Да вскоре на крыльце показался и сам Ефим, которого вышла проводить хозяйка постоя, укутавшись в широкий парадный белый пуховой платок.
- Ну, с Богом, - независимо и настойчиво сказала хозяйка, перекрестив недовольного этими действиями Ефима. Тот зыркнул в ответ и процедил:
- Могли бы и обойтись без этих ваших пережитков.
- Ой, парень, глуп ты, как доска, глуп да туп, - отрезала она, явно пожалев, что истратила своё душевное благословение впустую: - Правильно говорят, не мечи бисер перед свиньями. - Она резко развернулась, успев послать ледяные искры ещё и в сторону оробевшей Маньки, и скрылась в сенях, громко хлопнув дверью.

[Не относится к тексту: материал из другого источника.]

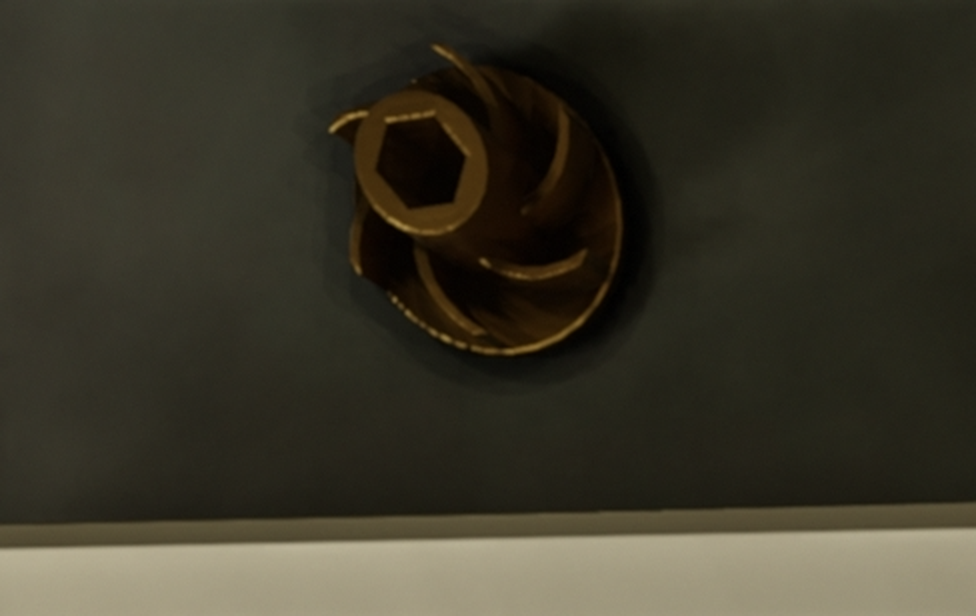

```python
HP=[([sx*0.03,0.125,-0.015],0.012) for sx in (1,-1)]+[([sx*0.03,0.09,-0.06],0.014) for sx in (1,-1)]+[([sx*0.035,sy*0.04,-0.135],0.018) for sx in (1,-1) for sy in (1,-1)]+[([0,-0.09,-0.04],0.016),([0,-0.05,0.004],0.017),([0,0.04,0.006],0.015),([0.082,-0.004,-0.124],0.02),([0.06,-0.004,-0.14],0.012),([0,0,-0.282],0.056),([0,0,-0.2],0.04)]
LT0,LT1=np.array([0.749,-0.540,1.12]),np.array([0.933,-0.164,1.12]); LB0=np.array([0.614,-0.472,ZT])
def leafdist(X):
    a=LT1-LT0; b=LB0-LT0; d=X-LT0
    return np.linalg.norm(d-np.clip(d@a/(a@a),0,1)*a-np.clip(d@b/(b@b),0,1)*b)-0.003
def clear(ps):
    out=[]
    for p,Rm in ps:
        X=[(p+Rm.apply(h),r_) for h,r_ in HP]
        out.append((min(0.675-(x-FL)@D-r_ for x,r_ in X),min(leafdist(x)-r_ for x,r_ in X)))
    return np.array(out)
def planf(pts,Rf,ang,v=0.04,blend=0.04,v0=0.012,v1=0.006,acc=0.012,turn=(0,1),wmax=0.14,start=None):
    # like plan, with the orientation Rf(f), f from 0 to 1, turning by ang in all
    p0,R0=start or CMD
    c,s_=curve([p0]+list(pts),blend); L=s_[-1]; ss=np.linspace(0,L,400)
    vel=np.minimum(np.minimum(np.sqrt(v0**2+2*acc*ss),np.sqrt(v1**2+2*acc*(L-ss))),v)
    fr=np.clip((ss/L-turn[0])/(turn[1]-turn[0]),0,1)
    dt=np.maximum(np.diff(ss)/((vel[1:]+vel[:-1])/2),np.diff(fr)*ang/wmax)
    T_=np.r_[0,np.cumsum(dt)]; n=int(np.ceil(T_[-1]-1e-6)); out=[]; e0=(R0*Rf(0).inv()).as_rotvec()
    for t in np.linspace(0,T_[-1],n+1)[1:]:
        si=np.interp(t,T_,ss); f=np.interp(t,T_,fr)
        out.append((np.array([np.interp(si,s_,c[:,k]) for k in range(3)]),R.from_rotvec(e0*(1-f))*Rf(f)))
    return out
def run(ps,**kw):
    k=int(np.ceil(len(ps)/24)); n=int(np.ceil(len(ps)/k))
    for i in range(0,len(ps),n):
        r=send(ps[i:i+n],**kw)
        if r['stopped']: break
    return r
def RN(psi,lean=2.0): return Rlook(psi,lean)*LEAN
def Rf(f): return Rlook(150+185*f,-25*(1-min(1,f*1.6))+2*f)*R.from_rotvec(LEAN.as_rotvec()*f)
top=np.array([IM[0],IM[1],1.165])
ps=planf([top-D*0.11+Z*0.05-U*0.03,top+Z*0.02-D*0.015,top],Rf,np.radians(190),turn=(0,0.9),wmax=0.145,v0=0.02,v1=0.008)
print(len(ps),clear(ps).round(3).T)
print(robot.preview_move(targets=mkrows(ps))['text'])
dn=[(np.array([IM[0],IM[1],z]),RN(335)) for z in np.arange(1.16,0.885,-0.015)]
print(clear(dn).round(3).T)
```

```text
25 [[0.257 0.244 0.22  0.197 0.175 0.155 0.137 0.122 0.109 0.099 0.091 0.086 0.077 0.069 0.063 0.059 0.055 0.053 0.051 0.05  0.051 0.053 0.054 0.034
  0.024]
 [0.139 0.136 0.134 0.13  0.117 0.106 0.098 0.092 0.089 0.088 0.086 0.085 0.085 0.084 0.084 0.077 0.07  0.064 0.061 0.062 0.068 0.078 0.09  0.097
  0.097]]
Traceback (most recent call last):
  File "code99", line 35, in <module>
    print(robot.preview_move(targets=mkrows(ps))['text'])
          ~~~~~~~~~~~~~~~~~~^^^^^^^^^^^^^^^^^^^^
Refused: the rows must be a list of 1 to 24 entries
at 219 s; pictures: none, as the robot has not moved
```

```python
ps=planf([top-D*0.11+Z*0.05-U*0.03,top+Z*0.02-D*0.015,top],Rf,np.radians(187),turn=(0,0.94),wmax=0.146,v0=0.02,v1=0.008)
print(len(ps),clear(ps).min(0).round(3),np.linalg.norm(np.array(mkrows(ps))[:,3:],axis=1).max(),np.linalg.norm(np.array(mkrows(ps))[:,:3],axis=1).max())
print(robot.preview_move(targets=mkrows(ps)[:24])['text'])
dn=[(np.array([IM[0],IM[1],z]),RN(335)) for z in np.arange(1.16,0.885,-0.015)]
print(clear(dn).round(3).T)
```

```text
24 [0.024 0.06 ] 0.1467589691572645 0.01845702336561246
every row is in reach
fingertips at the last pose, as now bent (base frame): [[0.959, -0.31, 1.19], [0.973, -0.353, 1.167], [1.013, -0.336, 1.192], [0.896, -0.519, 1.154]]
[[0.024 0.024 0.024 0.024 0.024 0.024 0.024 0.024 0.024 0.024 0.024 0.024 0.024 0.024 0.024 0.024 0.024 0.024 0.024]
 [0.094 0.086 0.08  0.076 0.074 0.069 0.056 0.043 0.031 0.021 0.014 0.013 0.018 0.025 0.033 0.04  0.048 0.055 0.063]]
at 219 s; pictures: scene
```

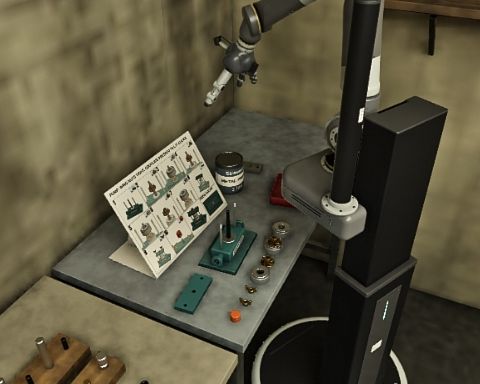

- Ну, готова, что ль? - спросил Ефим у Маньки, отметив отсутствие у неё какой-нибудь поклажи.
- Готова, Ефимушка, голубчик, готова уже совсем. Маманя узелок отобрала. Ругались очень.
- Да ладно с этим узелком, невелики у тебя ценности, - снисходительно проворчал Ефим и жестом пригласил Маньку усаживаться в сани. Затем сам сел и коротко сказал Ваську: - Трогай!

До станции было не так далеко – часа три по зимнику. Доехали они ещё до сумерек, замерзшие, и сразу пошли в станционный буфет отогреться горячим чаем. У Васька были с собой пироги со щукой, заботливо сунутые сестрой за пазуху тулупа. Он выложил их на стол, развернув из рогожки, не пожадничал. Пироги от тепла Васькиного тела были ещё чуть тёплые, духовитые.

После чая Васёк, отвесив поклон и пожелав доброй дороги путникам, отбыл на ночлег к племяннику, что проживал недалеко от станции. Обратно ехать он опасался из-за темноты и волков. Прошлый год вот так Петрович поехал со станции и был застигнут потёмками. Потом, уже утром, при розысках обнаружили зарезанного волками Петровича и обглоданную прямо в оглоблях лошадь. Оставил он четверых пацанов мал мала меньше да вдовицу молодую. На селе с тех пор её стали прозывать Петровной. Хорошо, что у той были родители да братья неженатые, помогали поднимать сирот.

Ефим с Манькой пристроились в зале, вернее, большой комнате ожидания, поближе к тёплой изразцовой печке-голландке. Ефим позаботился раньше купить билеты в сидячий вагон, самый дешевый, они обошлись ему в 6 рублей, по 3 рубля каждый. Деньги эти он заработал, нанимаясь в селе на разные работы. Оставалось у него ещё 5 рублей на первое время, чего вполне должно было хватить, чтобы снять на месяц какую-нибудь комнатёнку и худо-бедно пропитаться.
«А там, - думал Ефим, - и работу какую-нибудь найду. Товарищи по партии помогут. И дуру эту куда-нибудь пристроят, да хоть прачкой в бани».
Он, слегка поморщившись, посмотрел на раскрасневшуюся счастливую Маньку.
Манька пребывала в своеобразной эйфории. Мало того, что с ней был её любимый Ефимушка, так она ещё и ехала жить в сам Санкт-Петербург, столицу! Её воображение рисовало ей картины, одну счастливее другой: вот она едет в барском платье на извозчике, вот они с Ефимом и детишками обедают за большим столом в большой светлой комнате, а на столе яств разных...
Манькины мечтания прервал тягучий гудок паровоза и оживлённое движение пассажиров и провожающих.